If the school board passed the concealed-carry requirement, Rachel was sure the leathery old bat would be the first in line to get a permit.
CHAPTER THREE
Franklin Wheeler stood o
n a small wooden platform he’d built in the crotch of a massive oak tree.
He’d built the platform two years before, one of the first additions to the compound he’d constructed on national park land in the Blue Ridge Mountains. In those days, he slept in a tent that was tucked under a rock ledge, surviving out of a backpack that contained a collapsible fishing rod, ready-to-eat military surplus meals, a few basic hand tools, a Coleman liquid fuel lantern, a first aid kit, and a water-purifying system. His Snow Leopard sleeping bag was rated to forty below zero, but the summer nights had been warm enough for him to sleep under open stars. That initial expedition led him to choose the isolated ridge as the perfect site for his compound.

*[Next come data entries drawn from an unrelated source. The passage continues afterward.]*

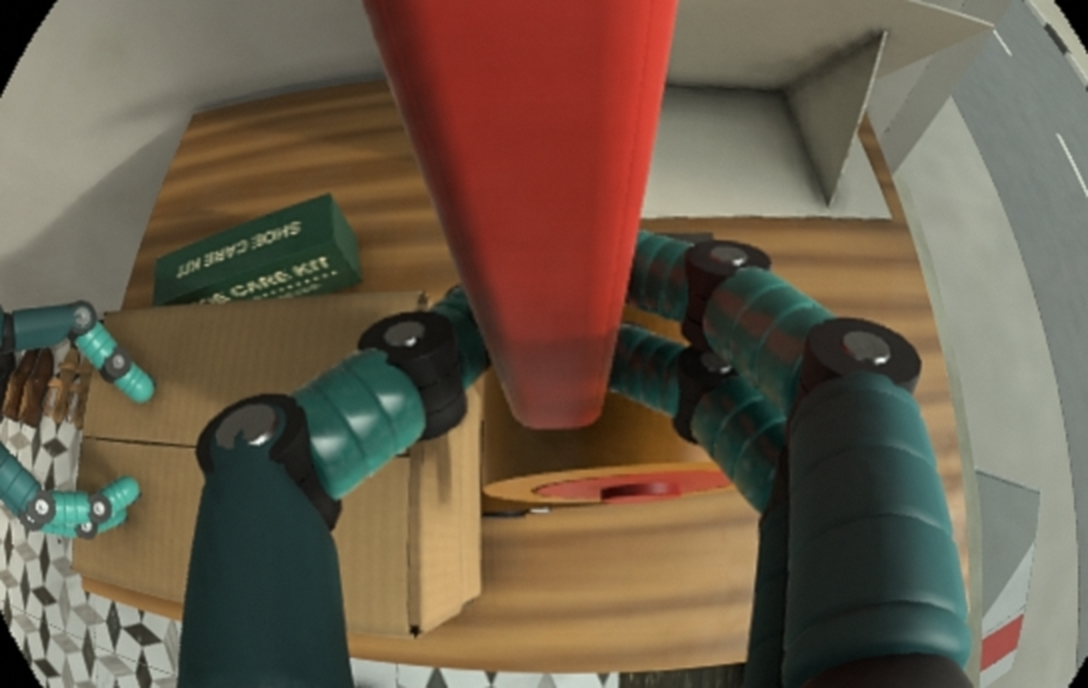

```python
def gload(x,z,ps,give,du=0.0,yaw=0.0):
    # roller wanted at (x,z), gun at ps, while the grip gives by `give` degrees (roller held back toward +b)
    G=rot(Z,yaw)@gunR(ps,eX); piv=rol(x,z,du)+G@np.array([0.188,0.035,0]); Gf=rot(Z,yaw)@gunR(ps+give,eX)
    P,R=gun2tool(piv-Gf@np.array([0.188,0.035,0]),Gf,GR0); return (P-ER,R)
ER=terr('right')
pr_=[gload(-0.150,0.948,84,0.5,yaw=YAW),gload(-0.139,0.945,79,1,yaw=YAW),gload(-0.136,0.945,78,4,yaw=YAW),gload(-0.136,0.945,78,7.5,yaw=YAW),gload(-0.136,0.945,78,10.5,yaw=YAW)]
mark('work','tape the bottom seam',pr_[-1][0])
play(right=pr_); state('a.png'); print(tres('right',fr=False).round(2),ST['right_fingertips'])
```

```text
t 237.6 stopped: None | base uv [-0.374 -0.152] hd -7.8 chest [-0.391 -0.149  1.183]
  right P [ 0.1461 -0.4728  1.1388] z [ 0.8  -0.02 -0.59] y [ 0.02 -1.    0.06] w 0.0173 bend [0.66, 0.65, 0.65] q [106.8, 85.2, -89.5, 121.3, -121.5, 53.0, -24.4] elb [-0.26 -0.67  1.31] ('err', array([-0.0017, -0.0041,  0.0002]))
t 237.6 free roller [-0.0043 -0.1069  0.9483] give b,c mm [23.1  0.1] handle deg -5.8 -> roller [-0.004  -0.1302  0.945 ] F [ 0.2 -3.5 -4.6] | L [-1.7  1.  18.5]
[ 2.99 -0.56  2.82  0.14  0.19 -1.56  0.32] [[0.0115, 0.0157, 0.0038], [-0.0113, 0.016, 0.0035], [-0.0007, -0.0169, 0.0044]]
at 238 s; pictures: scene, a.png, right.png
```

From the platform twenty feet above the ridge line, he could see miles in the distance, the great Appalachian ridges rolling away like blue-green waves into the distance before leveling off across Tennessee, Virginia, and North Carolina. Although the haze of Ohio coal-burning plants often veiled the sky, on clear, cool nights the fuzzy lights of Charlotte were visible 150 miles to the southeast. Now, though, all he saw was the late-summer foliage, pocked here and there with great windows of speckled granite, and the tiny rooftops of distant homes burrowed in the slopes. A mile beneath him wound a ribbon of asphalt known on the maps as the Blue Ridge Parkway, a national scenic route, but which Franklin considered the tyrant’s racetrack for overland invasion.
Franklin scanned the road with his binoculars. The usual intermittent stream of tourist traffic passed below, Floridians and New Yorkers making their own type of invasion. But they were harmless next to the slumbering beasts in D.C., Beijing, and Moscow. But all dragons appeared to be sleeping in the day’s heat. The platform didn’t quite afford a full panoramic view, but between his makeshift crow’s nest and other lookout points on the ridge, Franklin figured his compound was secure for another day.